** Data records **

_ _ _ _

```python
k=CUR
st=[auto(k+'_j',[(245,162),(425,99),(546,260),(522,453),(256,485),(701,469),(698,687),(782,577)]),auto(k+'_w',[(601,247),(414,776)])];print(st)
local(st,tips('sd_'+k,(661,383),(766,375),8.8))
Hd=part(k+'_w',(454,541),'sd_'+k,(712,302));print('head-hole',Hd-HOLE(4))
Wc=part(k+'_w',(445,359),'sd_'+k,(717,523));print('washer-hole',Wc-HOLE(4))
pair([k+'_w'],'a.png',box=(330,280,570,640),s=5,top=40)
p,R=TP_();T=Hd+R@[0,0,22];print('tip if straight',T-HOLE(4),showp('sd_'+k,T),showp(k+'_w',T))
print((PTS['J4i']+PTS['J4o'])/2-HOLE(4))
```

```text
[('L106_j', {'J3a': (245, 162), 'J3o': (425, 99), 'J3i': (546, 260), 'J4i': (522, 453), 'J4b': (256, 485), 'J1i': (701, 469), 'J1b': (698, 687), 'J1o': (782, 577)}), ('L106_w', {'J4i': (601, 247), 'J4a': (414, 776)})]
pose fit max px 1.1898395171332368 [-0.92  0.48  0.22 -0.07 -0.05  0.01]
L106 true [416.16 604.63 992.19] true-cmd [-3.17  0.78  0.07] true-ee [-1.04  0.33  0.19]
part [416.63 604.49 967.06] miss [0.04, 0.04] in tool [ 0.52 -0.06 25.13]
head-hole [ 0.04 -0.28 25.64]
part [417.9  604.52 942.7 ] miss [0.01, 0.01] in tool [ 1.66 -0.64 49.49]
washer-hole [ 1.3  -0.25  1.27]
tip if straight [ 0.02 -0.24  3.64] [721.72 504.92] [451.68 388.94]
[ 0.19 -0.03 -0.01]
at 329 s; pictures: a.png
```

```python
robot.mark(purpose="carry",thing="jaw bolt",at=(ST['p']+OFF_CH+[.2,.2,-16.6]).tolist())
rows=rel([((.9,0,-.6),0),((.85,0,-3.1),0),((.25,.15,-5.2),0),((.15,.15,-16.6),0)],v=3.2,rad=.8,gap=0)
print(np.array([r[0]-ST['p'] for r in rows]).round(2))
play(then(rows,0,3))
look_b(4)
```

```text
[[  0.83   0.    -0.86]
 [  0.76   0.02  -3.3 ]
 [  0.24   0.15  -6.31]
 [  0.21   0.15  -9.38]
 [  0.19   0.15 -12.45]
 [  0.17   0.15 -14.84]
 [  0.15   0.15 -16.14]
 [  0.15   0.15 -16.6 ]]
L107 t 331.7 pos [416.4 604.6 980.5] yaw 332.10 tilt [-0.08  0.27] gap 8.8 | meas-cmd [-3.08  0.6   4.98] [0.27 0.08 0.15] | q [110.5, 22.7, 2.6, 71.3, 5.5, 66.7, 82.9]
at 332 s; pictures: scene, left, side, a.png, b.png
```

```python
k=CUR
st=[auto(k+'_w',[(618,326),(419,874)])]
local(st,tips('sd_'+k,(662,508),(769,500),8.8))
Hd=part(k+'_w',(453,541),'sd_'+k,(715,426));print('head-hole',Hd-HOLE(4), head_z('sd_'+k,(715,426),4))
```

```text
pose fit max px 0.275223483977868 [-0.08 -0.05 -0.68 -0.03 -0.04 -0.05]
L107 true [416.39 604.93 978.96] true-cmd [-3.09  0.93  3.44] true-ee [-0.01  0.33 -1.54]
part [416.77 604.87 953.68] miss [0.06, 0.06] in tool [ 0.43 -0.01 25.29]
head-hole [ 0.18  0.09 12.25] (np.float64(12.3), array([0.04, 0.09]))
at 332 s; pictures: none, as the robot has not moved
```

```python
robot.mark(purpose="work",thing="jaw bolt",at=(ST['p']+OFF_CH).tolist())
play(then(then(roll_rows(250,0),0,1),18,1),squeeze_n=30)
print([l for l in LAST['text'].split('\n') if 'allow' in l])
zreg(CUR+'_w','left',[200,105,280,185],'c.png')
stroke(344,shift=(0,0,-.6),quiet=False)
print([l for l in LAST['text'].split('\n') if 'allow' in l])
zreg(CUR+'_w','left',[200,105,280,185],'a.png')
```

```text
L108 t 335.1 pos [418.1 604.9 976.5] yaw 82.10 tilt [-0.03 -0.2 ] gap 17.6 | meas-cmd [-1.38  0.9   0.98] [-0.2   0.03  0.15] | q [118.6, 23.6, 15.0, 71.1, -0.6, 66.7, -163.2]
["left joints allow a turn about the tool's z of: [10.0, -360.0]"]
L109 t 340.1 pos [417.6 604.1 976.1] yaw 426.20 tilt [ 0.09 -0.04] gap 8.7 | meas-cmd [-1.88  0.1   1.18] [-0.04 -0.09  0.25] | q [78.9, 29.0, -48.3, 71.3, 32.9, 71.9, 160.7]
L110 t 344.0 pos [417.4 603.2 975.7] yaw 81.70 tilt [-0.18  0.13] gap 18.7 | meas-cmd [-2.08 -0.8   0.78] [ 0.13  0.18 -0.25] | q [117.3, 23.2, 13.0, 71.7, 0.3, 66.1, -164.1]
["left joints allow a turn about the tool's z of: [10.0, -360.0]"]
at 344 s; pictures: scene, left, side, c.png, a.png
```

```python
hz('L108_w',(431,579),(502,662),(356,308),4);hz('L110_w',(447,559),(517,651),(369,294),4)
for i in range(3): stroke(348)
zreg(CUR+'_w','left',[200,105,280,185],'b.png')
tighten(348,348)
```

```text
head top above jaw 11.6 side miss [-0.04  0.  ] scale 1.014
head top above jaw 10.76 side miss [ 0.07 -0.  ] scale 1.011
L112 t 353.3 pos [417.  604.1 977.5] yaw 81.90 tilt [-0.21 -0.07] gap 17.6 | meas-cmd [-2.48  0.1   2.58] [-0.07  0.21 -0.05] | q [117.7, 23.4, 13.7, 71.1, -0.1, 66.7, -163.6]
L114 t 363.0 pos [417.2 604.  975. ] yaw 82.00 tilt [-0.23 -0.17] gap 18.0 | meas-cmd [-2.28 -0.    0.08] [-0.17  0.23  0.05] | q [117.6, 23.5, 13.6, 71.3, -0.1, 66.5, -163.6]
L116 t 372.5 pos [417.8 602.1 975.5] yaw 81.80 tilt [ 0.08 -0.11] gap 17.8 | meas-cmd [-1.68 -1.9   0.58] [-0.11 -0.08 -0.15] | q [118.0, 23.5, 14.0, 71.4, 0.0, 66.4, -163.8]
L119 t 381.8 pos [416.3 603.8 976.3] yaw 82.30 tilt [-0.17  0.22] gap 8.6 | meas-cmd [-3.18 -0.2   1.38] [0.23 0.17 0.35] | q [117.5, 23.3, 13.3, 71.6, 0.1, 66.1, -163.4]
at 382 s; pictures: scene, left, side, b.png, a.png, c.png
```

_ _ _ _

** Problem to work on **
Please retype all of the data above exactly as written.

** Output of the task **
```python
k=CUR
st=[auto(k+'_j',[(245,162),(425,99),(546,260),(522,453),(256,485),(701,469),(698,687),(782,577)]),auto(k+'_w',[(601,247),(414,776)])];print(st)
local(st,tips('sd_'+k,(661,383),(766,375),8.8))
Hd=part(k+'_w',(454,541),'sd_'+k,(712,302));print('head-hole',Hd-HOLE(4))
Wc=part(k+'_w',(445,359),'sd_'+k,(717,523));print('washer-hole',Wc-HOLE(4))
pair([k+'_w'],'a.png',box=(330,280,570,640),s=5,top=40)
p,R=TP_();T=Hd+R@[0,0,22];print('tip if straight',T-HOLE(4),showp('sd_'+k,T),showp(k+'_w',T))
print((PTS['J4i']+PTS['J4o'])/2-HOLE(4))
```

```text
[('L106_j', {'J3a': (245, 162), 'J3o': (425, 99), 'J3i': (546, 260), 'J4i': (522, 453), 'J4b': (256, 485), 'J1i': (701, 469), 'J1b': (698, 687), 'J1o': (782, 577)}), ('L106_w', {'J4i': (601, 247), 'J4a': (414, 776)})]
pose fit max px 1.1898395171332368 [-0.92  0.48  0.22 -0.07 -0.05  0.01]
L106 true [416.16 604.63 992.19] true-cmd [-3.17  0.78  0.07] true-ee [-1.04  0.33  0.19]
part [416.63 604.49 967.06] miss [0.04, 0.04] in tool [ 0.52 -0.06 25.13]
head-hole [ 0.04 -0.28 25.64]
part [417.9  604.52 942.7 ] miss [0.01, 0.01] in tool [ 1.66 -0.64 49.49]
washer-hole [ 1.3  -0.25  1.27]
tip if straight [ 0.02 -0.24  3.64] [721.72 504.92] [451.68 388.94]
[ 0.19 -0.03 -0.01]
at 329 s; pictures: a.png
```

```python
robot.mark(purpose="carry",thing="jaw bolt",at=(ST['p']+OFF_CH+[.2,.2,-16.6]).tolist())
rows=rel([((.9,0,-.6),0),((.85,0,-3.1),0),((.25,.15,-5.2),0),((.15,.15,-16.6),0)],v=3.2,rad=.8,gap=0)
print(np.array([r[0]-ST['p'] for r in rows]).round(2))
play(then(rows,0,3))
look_b(4)
```

```text
[[  0.83   0.    -0.86]
 [  0.76   0.02  -3.3 ]
 [  0.24   0.15  -6.31]
 [  0.21   0.15  -9.38]
 [  0.19   0.15 -12.45]
 [  0.17   0.15 -14.84]
 [  0.15   0.15 -16.14]
 [  0.15   0.15 -16.6 ]]
L107 t 331.7 pos [416.4 604.6 980.5] yaw 332.10 tilt [-0.08  0.27] gap 8.8 | meas-cmd [-3.08  0.6   4.98] [0.27 0.08 0.15] | q [110.5, 22.7, 2.6, 71.3, 5.5, 66.7, 82.9]
at 332 s; pictures: scene, left, side, a.png, b.png
```

```python
k=CUR
st=[auto(k+'_w',[(618,326),(419,874)])]
local(st,tips('sd_'+k,(662,508),(769,500),8.8))
Hd=part(k+'_w',(453,541),'sd_'+k,(715,426));print('head-hole',Hd-HOLE(4), head_z('sd_'+k,(715,426),4))
```

```text
pose fit max px 0.275223483977868 [-0.08 -0.05 -0.68 -0.03 -0.04 -0.05]
L107 true [416.39 604.93 978.96] true-cmd [-3.09  0.93  3.44] true-ee [-0.01  0.33 -1.54]
part [416.77 604.87 953.68] miss [0.06, 0.06] in tool [ 0.43 -0.01 25.29]
head-hole [ 0.18  0.09 12.25] (np.float64(12.3), array([0.04, 0.09]))
at 332 s; pictures: none, as the robot has not moved
```

```python
robot.mark(purpose="work",thing="jaw bolt",at=(ST['p']+OFF_CH).tolist())
play(then(then(roll_rows(250,0),0,1),18,1),squeeze_n=30)
print([l for l in LAST['text'].split('\n') if 'allow' in l])
zreg(CUR+'_w','left',[200,105,280,185],'c.png')
stroke(344,shift=(0,0,-.6),quiet=False)
print([l for l in LAST['text'].split('\n') if 'allow' in l])
zreg(CUR+'_w','left',[200,105,280,185],'a.png')
```

```text
L108 t 335.1 pos [418.1 604.9 976.5] yaw 82.10 tilt [-0.03 -0.2 ] gap 17.6 | meas-cmd [-1.38  0.9   0.98] [-0.2   0.03  0.15] | q [118.6, 23.6, 15.0, 71.1, -0.6, 66.7, -163.2]
["left joints allow a turn about the tool's z of: [10.0, -360.0]"]
L109 t 340.1 pos [417.6 604.1 976.1] yaw 426.20 tilt [ 0.09 -0.04] gap 8.7 | meas-cmd [-1.88  0.1   1.18] [-0.04 -0.09  0.25] | q [78.9, 29.0, -48.3, 71.3, 32.9, 71.9, 160.7]
L110 t 344.0 pos [417.4 603.2 975.7] yaw 81.70 tilt [-0.18  0.13] gap 18.7 | meas-cmd [-2.08 -0.8   0.78] [ 0.13  0.18 -0.25] | q [117.3, 23.2, 13.0, 71.7, 0.3, 66.1, -164.1]
["left joints allow a turn about the tool's z of: [10.0, -360.0]"]
at 344 s; pictures: scene, left, side, c.png, a.png
```

```python
hz('L108_w',(431,579),(502,662),(356,308),4);hz('L110_w',(447,559),(517,651),(369,294),4)
for i in range(3): stroke(348)
zreg(CUR+'_w','left',[200,105,280,185],'b.png')
tighten(348,348)
```

```text
head top above jaw 11.6 side miss [-0.04  0.  ] scale 1.014
head top above jaw 10.76 side miss [ 0.07 -0.  ] scale 1.011
L112 t 353.3 pos [417.  604.1 977.5] yaw 81.90 tilt [-0.21 -0.07] gap 17.6 | meas-cmd [-2.48  0.1   2.58] [-0.07  0.21 -0.05] | q [117.7, 23.4, 13.7, 71.1, -0.1, 66.7, -163.6]
L114 t 363.0 pos [417.2 604.  975. ] yaw 82.00 tilt [-0.23 -0.17] gap 18.0 | meas-cmd [-2.28 -0.    0.08] [-0.17  0.23  0.05] | q [117.6, 23.5, 13.6, 71.3, -0.1, 66.5, -163.6]
L116 t 372.5 pos [417.8 602.1 975.5] yaw 81.80 tilt [ 0.08 -0.11] gap 17.8 | meas-cmd [-1.68 -1.9   0.58] [-0.11 -0.08 -0.15] | q [118.0, 23.5, 14.0, 71.4, 0.0, 66.4, -163.8]
L119 t 381.8 pos [416.3 603.8 976.3] yaw 82.30 tilt [-0.17  0.22] gap 8.6 | meas-cmd [-3.18 -0.2   1.38] [0.23 0.17 0.35] | q [117.5, 23.3, 13.3, 71.6, 0.1, 66.1, -163.4]
at 382 s; pictures: scene, left, side, b.png, a.png, c.png
```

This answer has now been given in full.